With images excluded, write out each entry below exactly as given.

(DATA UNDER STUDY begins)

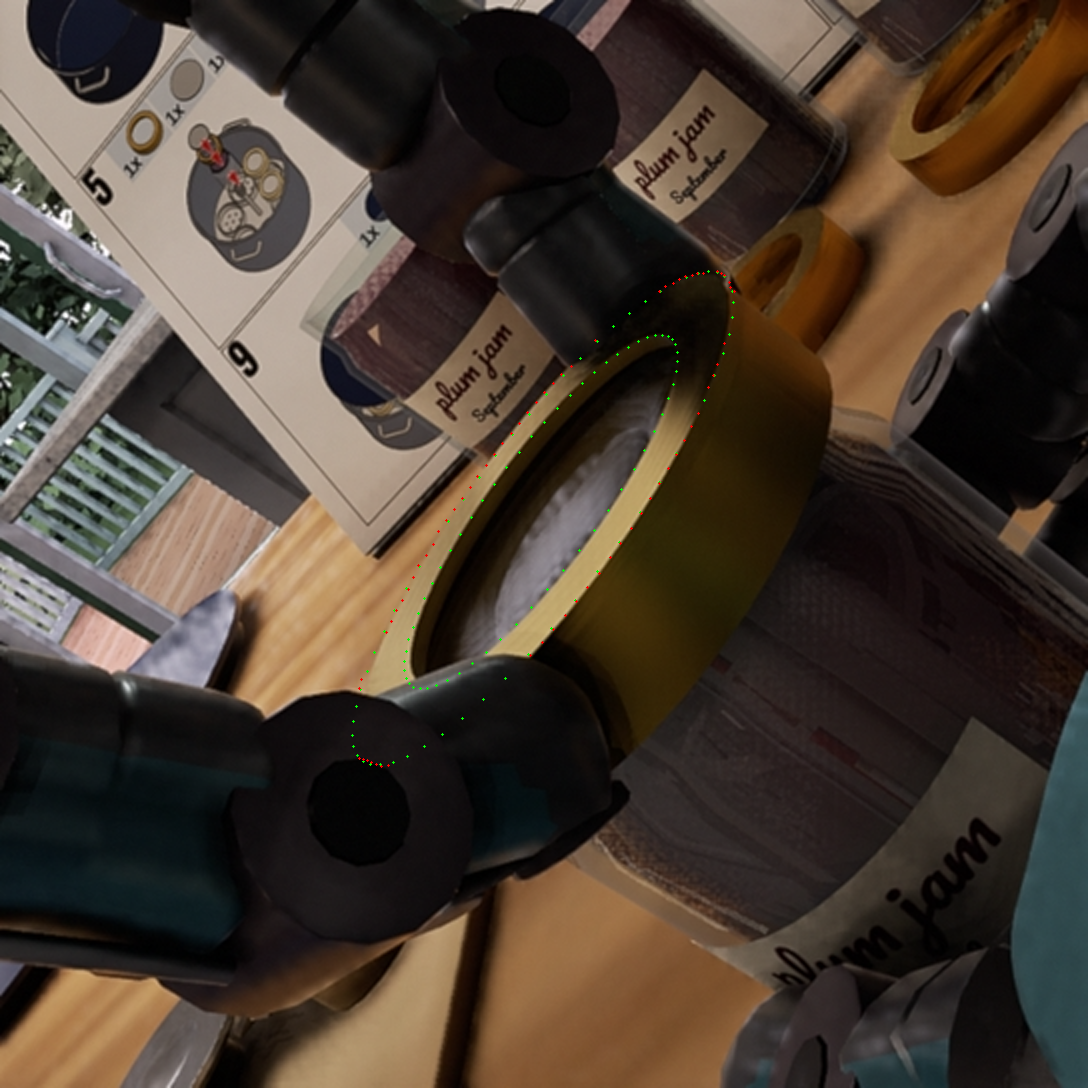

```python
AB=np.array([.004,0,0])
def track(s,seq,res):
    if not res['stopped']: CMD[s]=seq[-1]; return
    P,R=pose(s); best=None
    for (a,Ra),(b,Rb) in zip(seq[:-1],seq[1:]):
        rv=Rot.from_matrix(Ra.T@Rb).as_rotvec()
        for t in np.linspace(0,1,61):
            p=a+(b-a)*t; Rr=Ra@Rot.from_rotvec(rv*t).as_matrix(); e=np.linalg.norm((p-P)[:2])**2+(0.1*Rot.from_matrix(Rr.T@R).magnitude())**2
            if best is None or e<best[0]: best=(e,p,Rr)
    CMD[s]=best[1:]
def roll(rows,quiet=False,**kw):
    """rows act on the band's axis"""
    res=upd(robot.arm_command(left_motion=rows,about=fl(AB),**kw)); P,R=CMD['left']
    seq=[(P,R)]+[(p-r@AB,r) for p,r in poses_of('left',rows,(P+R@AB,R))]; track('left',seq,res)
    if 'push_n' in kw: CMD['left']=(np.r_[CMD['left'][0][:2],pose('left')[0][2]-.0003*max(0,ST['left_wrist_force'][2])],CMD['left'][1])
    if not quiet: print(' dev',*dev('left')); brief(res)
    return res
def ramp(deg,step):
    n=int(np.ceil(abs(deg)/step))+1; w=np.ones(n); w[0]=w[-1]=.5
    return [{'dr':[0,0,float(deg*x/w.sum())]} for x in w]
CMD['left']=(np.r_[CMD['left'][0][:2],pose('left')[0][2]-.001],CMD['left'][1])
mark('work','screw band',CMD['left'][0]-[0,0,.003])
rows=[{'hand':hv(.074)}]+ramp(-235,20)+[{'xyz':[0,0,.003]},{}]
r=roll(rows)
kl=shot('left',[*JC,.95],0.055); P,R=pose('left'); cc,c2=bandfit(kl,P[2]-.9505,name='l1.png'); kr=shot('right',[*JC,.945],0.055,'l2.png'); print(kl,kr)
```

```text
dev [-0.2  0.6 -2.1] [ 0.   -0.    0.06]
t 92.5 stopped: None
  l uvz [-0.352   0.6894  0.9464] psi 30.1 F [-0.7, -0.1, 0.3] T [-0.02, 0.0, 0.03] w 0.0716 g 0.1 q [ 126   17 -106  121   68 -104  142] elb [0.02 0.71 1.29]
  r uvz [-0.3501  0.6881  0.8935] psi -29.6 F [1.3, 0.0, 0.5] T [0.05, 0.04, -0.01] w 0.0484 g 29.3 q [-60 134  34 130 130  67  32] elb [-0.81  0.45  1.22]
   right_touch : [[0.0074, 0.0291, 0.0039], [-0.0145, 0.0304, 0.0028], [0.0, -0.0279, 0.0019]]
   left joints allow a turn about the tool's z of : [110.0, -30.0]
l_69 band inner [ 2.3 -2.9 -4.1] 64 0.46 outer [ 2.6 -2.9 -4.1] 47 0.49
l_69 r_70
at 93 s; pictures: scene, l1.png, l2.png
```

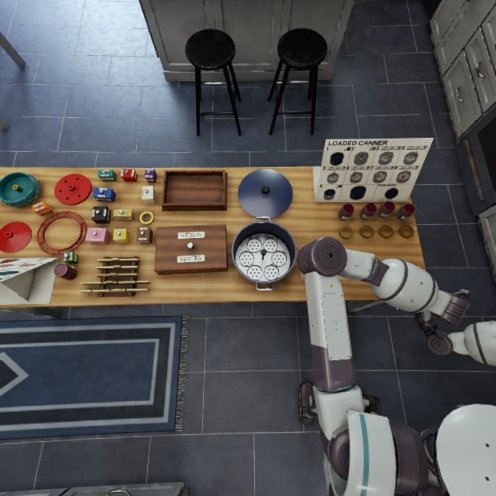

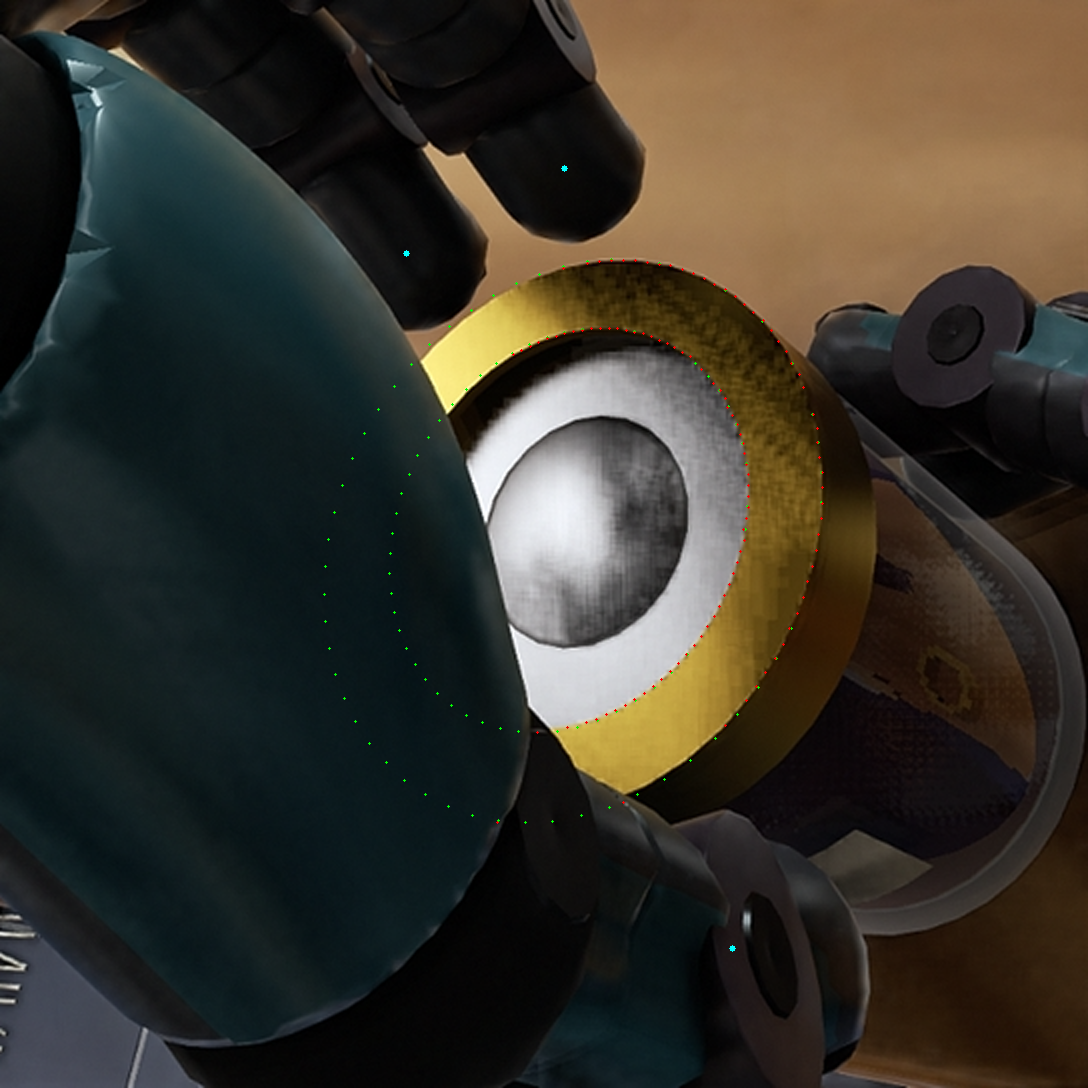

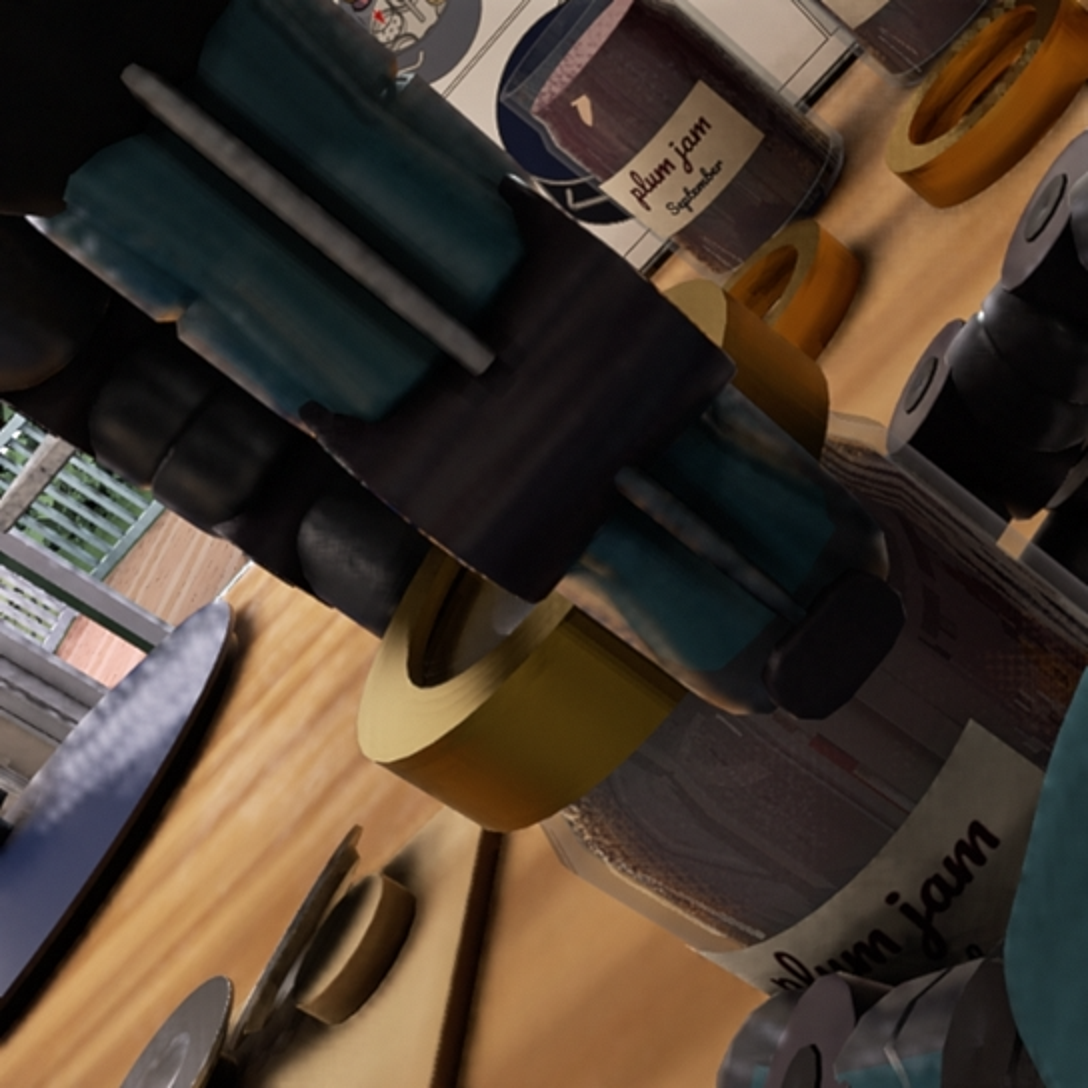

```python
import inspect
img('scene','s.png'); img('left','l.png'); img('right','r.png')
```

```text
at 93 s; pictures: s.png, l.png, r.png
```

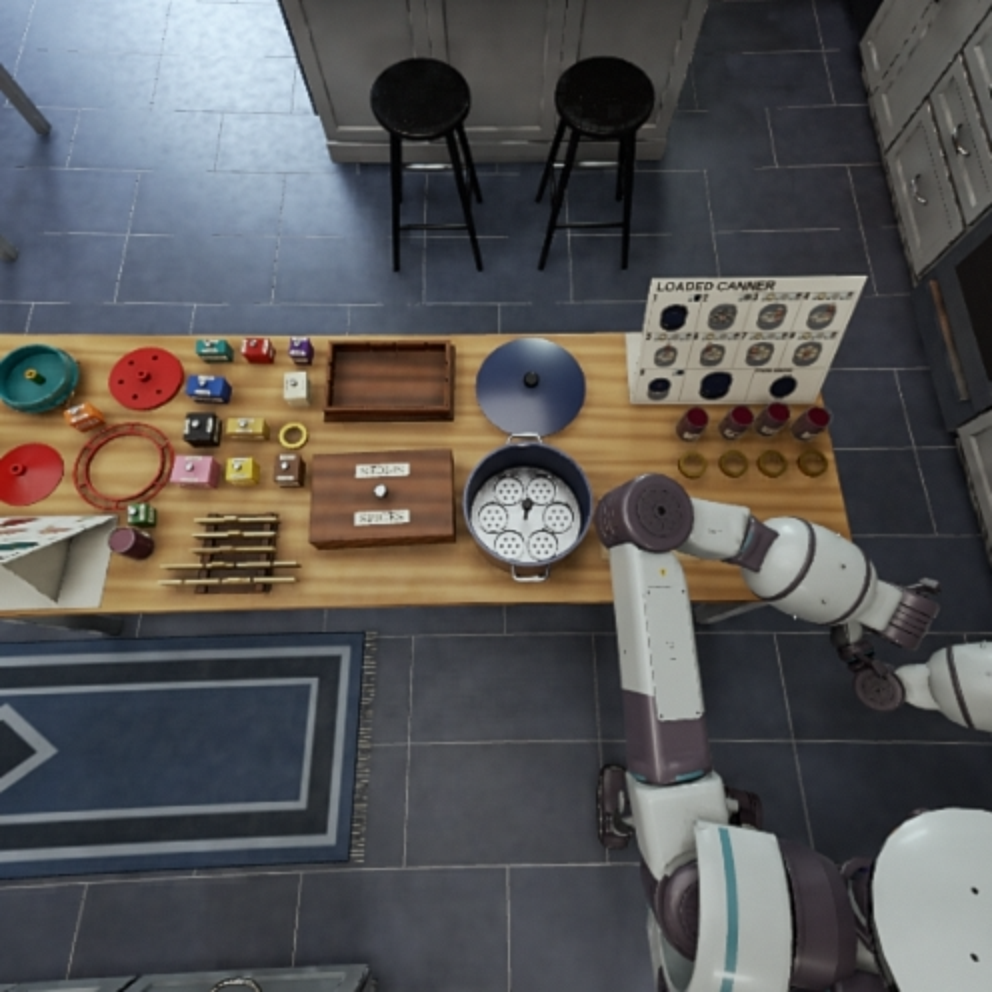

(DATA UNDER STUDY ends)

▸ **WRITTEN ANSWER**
```python
AB=np.array([.004,0,0])
def track(s,seq,res):
    if not res['stopped']: CMD[s]=seq[-1]; return
    P,R=pose(s); best=None
    for (a,Ra),(b,Rb) in zip(seq[:-1],seq[1:]):
        rv=Rot.from_matrix(Ra.T@Rb).as_rotvec()
        for t in np.linspace(0,1,61):
            p=a+(b-a)*t; Rr=Ra@Rot.from_rotvec(rv*t).as_matrix(); e=np.linalg.norm((p-P)[:2])**2+(0.1*Rot.from_matrix(Rr.T@R).magnitude())**2
            if best is None or e<best[0]: best=(e,p,Rr)
    CMD[s]=best[1:]
def roll(rows,quiet=False,**kw):
    """rows act on the band's axis"""
    res=upd(robot.arm_command(left_motion=rows,about=fl(AB),**kw)); P,R=CMD['left']
    seq=[(P,R)]+[(p-r@AB,r) for p,r in poses_of('left',rows,(P+R@AB,R))]; track('left',seq,res)
    if 'push_n' in kw: CMD['left']=(np.r_[CMD['left'][0][:2],pose('left')[0][2]-.0003*max(0,ST['left_wrist_force'][2])],CMD['left'][1])
    if not quiet: print(' dev',*dev('left')); brief(res)
    return res
def ramp(deg,step):
    n=int(np.ceil(abs(deg)/step))+1; w=np.ones(n); w[0]=w[-1]=.5
    return [{'dr':[0,0,float(deg*x/w.sum())]} for x in w]
CMD['left']=(np.r_[CMD['left'][0][:2],pose('left')[0][2]-.001],CMD['left'][1])
mark('work','screw band',CMD['left'][0]-[0,0,.003])
rows=[{'hand':hv(.074)}]+ramp(-235,20)+[{'xyz':[0,0,.003]},{}]
r=roll(rows)
kl=shot('left',[*JC,.95],0.055); P,R=pose('left'); cc,c2=bandfit(kl,P[2]-.9505,name='l1.png'); kr=shot('right',[*JC,.945],0.055,'l2.png'); print(kl,kr)
```

```text
dev [-0.2  0.6 -2.1] [ 0.   -0.    0.06]
t 92.5 stopped: None
  l uvz [-0.352   0.6894  0.9464] psi 30.1 F [-0.7, -0.1, 0.3] T [-0.02, 0.0, 0.03] w 0.0716 g 0.1 q [ 126   17 -106  121   68 -104  142] elb [0.02 0.71 1.29]
  r uvz [-0.3501  0.6881  0.8935] psi -29.6 F [1.3, 0.0, 0.5] T [0.05, 0.04, -0.01] w 0.0484 g 29.3 q [-60 134  34 130 130  67  32] elb [-0.81  0.45  1.22]
   right_touch : [[0.0074, 0.0291, 0.0039], [-0.0145, 0.0304, 0.0028], [0.0, -0.0279, 0.0019]]
   left joints allow a turn about the tool's z of : [110.0, -30.0]
l_69 band inner [ 2.3 -2.9 -4.1] 64 0.46 outer [ 2.6 -2.9 -4.1] 47 0.49
l_69 r_70
at 93 s; pictures: scene, l1.png, l2.png
```




```python
import inspect
img('scene','s.png'); img('left','l.png'); img('right','r.png')
```

```text
at 93 s; pictures: s.png, l.png, r.png
```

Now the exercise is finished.